7.21.2014

Yoghurt

“I’ma eat some motherfuckin’ YOGHURT up in this bitch!!!!”

My roommate, Chris, half-shouted this while bent at the waist, head inches from the top shelf in our fridge, left hand resting on the open french door as he peered around to the bottom right hand corner where the yogurt was usually kept. I don’t know how he managed to pronounce “yogurt” with an “h”, but he did.

“Wow, man...congratulations. I mean, seriously. I think you managed to speak a completely original sentence right there, you know, one that no one ever in the HISTORY OF THE WORLD had ever spoken before.”

He already had the foil cap off and was now rooting around for a clean spoon. “What?”

“I’m serious! Do you know how rare that probably is? I mean, just think about it...there are billions of people all over the world, talking about god knows what 24 hours a day, and it’s pretty likely that no one in the world had ever said that before you did, and might not ever again! I mean, even if you get strict about it and discount anyone who might have said the equivalent in a language other than English, that’s still a pretty cool thing.”

We had been living together for almost a year, which was the longest I had ever lived with anyone besides my mom and dad, at that point. He put up with my total lack of interest in housekeeping, and I put up with his total being a stupid fucking asshole. It was, as we say in the corporate world these days, a “win-win”.
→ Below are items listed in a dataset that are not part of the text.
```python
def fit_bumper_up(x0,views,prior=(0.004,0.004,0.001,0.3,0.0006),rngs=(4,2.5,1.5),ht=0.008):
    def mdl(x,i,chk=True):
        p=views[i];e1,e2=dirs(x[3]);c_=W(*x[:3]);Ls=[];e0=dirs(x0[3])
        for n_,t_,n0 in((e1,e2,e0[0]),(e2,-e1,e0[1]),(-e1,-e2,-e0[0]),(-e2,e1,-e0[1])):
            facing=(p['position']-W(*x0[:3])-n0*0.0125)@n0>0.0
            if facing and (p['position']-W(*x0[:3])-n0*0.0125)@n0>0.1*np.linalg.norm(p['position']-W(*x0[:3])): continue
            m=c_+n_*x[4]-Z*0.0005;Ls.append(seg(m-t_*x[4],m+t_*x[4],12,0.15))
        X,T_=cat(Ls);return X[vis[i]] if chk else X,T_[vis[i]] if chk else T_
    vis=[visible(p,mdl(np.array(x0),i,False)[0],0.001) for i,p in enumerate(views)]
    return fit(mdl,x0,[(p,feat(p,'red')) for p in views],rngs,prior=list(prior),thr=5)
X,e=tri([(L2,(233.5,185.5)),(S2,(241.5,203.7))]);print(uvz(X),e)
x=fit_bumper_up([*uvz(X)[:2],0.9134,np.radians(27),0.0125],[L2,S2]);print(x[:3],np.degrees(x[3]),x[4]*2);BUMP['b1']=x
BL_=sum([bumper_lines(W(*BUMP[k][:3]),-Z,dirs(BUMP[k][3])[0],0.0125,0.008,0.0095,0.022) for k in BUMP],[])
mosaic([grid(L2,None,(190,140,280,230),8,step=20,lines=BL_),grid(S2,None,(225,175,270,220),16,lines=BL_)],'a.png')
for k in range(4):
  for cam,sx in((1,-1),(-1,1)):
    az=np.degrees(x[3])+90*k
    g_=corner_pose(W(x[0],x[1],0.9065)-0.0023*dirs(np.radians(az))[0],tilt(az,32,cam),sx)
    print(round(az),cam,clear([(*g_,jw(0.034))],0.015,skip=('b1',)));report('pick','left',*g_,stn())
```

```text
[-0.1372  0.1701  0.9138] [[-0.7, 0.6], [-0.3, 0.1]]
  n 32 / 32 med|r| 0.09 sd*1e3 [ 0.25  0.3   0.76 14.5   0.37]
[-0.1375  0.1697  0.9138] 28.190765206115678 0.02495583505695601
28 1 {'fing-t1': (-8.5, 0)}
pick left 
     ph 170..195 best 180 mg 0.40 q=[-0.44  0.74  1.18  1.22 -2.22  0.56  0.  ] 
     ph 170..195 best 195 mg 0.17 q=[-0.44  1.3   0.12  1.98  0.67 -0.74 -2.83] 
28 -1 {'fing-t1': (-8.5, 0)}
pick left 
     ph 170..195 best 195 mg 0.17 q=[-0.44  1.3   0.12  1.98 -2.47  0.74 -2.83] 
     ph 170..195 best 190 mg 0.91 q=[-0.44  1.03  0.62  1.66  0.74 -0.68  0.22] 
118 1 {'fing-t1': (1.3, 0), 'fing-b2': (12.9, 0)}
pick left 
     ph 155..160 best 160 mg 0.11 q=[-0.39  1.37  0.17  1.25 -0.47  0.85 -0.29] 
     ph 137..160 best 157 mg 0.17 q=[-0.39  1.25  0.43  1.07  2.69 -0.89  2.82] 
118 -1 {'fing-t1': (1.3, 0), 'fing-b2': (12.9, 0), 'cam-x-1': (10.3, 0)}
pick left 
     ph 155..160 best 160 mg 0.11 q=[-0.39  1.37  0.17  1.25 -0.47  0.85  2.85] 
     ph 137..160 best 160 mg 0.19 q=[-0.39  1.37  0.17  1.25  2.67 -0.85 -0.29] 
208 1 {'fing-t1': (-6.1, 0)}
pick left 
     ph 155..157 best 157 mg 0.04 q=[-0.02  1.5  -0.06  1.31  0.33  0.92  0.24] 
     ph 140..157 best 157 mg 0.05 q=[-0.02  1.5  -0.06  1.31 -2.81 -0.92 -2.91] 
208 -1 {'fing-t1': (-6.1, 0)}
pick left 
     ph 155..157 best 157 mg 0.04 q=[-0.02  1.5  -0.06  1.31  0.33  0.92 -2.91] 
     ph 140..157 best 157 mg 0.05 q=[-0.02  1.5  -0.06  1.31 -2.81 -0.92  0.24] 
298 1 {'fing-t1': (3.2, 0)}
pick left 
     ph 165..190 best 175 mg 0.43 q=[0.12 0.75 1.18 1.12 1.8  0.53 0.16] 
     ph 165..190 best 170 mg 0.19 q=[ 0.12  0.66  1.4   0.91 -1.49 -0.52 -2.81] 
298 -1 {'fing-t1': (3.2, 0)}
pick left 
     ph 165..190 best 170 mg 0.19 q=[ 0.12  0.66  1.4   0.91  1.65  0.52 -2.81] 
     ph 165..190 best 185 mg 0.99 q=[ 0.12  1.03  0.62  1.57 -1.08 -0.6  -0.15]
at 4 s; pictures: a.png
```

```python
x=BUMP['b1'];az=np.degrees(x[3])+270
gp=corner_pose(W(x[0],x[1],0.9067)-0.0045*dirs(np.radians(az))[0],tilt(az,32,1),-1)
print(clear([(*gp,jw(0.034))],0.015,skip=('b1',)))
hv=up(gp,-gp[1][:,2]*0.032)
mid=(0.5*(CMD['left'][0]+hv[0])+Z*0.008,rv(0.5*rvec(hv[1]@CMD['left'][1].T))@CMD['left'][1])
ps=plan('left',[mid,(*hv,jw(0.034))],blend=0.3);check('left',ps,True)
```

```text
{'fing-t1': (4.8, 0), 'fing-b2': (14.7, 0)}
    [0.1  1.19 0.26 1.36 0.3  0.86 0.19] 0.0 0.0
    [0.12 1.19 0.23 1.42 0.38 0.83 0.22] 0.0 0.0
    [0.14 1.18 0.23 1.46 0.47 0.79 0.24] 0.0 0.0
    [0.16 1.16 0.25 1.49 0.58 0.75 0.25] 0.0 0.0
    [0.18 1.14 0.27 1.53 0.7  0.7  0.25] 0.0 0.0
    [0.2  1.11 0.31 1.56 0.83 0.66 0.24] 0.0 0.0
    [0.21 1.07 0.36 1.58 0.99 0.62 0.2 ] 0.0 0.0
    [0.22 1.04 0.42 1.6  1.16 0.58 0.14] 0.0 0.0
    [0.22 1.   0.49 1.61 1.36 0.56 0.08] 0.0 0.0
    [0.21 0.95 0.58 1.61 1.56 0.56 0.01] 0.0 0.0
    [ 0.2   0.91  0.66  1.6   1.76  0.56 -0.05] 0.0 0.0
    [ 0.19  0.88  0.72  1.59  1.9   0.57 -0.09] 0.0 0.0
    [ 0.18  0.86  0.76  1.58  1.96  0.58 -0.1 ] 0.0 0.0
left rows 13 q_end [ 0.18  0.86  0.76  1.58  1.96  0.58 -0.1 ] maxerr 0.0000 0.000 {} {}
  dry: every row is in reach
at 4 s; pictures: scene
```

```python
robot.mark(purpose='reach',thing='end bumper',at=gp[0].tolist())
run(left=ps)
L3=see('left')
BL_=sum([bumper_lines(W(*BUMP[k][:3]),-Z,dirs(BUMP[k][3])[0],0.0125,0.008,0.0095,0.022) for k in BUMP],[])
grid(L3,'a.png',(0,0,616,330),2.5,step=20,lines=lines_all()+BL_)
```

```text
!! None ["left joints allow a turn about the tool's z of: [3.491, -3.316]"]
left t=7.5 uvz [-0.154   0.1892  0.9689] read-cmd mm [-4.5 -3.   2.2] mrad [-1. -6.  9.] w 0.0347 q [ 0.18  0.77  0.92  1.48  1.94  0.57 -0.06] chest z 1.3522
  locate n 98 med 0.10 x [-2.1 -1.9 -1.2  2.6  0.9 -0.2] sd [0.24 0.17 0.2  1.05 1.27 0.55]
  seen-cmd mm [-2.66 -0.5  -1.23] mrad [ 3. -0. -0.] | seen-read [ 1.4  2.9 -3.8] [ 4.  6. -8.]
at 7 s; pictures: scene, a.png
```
I wasn’t being sarcastic, though, with the original sentence thing. Milan Kundera had this idea that there are so many people in the world, there aren’t enough gestures to go around. So every time you see your little cousin hold his head cocked slightly to one side when he’s confused, it’s not that he looks just like his grandpa when he does that, it’s that he looks like thousands, perhaps millions, of people; people scattered all over the globe that have stumbled, through some combination of nature and nurture, into that same gesture.

At least, that’s an idea that’s in one of Kundera’s books. I don’t have any idea whether he believed it or not. But I have to think that language works the same way. There’s a spectrum, I know; if you text someone “OMG LOL!”, that’s gonna be the high end of the spectrum, right, and if you say to someone at a party, “Yeah, my Aunt Gertrude’s dog Mr. Sniffles died of bone cancer too...it sucked,” then you’re pretty much pegging the other side, but still. The chance exists...there are a lot of fucking people out there.

Chris sat heavily on the couch and kicked his feet up onto the coffee table. “Deep, man. Deep.”

“It wasn’t my idea, really.” I ran my right hand through my hair, a few millimeters to the left of where I parted it, starting about an inch and a half above the top of my nose and continuing until my fingers cleared about three-fourths of the length of my hair as it swept backward, in a gesture that I knew, intellectually, belonged to millions, but that felt as intimate, as peculiar, as UNIQUE to me as anything I could imagine, and then I grabbed the remote before he could watch Springer “ironically” at me again, because I fucking hate that more than anything.